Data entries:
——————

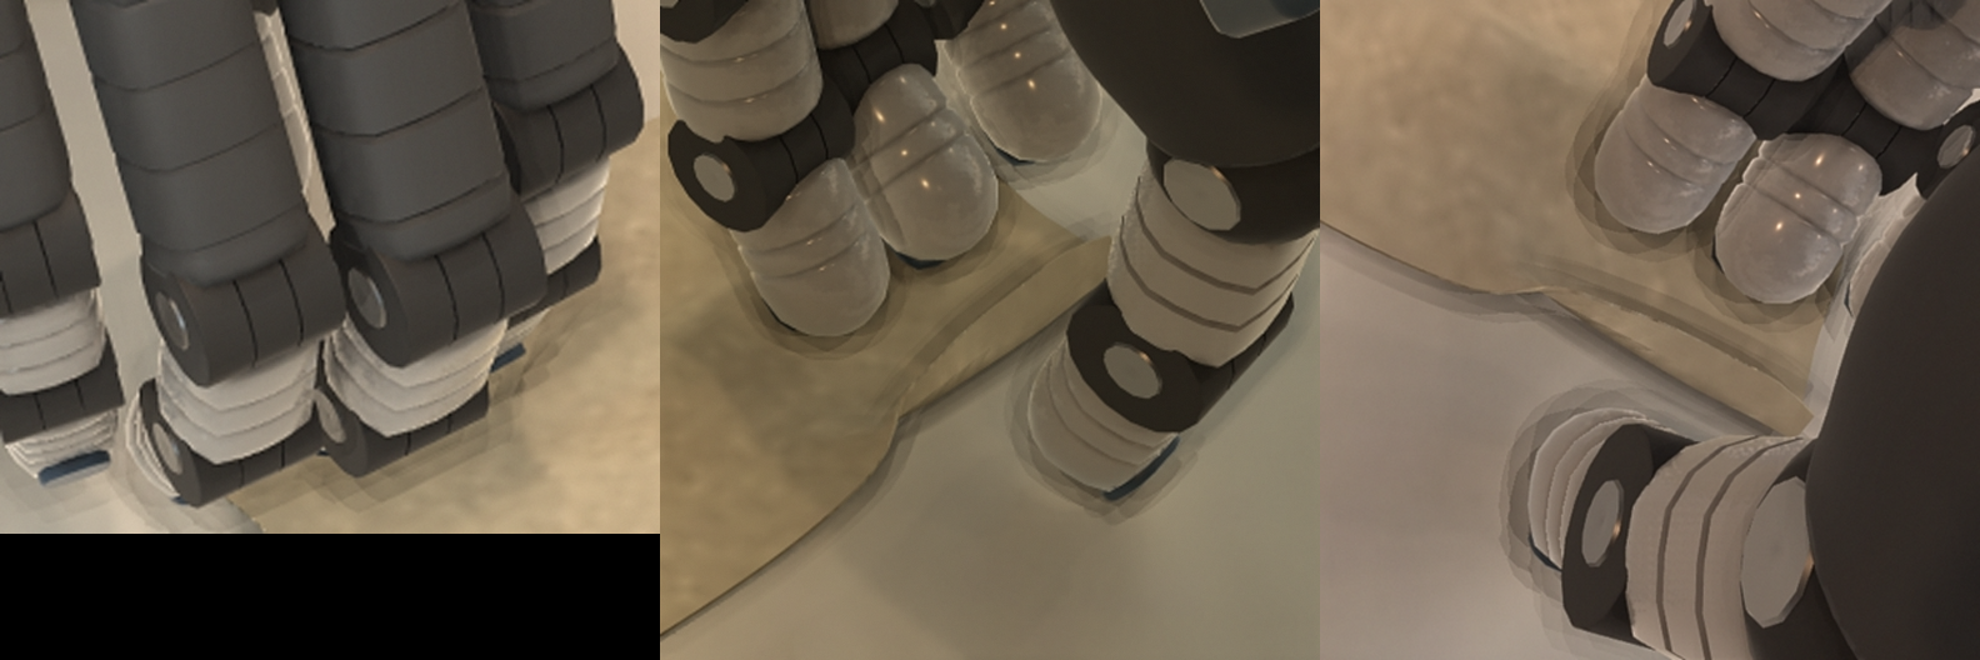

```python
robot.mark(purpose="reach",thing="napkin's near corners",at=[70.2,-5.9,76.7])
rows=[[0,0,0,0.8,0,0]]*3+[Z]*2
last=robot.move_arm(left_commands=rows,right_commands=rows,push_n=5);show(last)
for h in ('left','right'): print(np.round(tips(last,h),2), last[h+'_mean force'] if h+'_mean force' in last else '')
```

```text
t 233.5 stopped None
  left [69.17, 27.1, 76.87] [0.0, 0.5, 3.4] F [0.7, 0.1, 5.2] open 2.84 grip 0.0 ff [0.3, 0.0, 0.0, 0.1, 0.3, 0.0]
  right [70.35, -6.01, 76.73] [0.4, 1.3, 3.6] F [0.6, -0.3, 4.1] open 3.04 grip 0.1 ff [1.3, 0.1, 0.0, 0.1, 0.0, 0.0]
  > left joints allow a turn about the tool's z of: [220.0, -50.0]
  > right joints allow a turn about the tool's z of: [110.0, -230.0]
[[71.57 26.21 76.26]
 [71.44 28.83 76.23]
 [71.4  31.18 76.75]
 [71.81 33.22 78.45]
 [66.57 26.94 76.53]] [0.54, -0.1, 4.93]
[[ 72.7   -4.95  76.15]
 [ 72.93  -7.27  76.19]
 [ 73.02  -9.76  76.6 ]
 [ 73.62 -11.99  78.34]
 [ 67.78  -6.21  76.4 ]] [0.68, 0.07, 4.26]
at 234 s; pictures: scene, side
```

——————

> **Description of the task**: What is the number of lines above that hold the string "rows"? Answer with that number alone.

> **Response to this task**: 2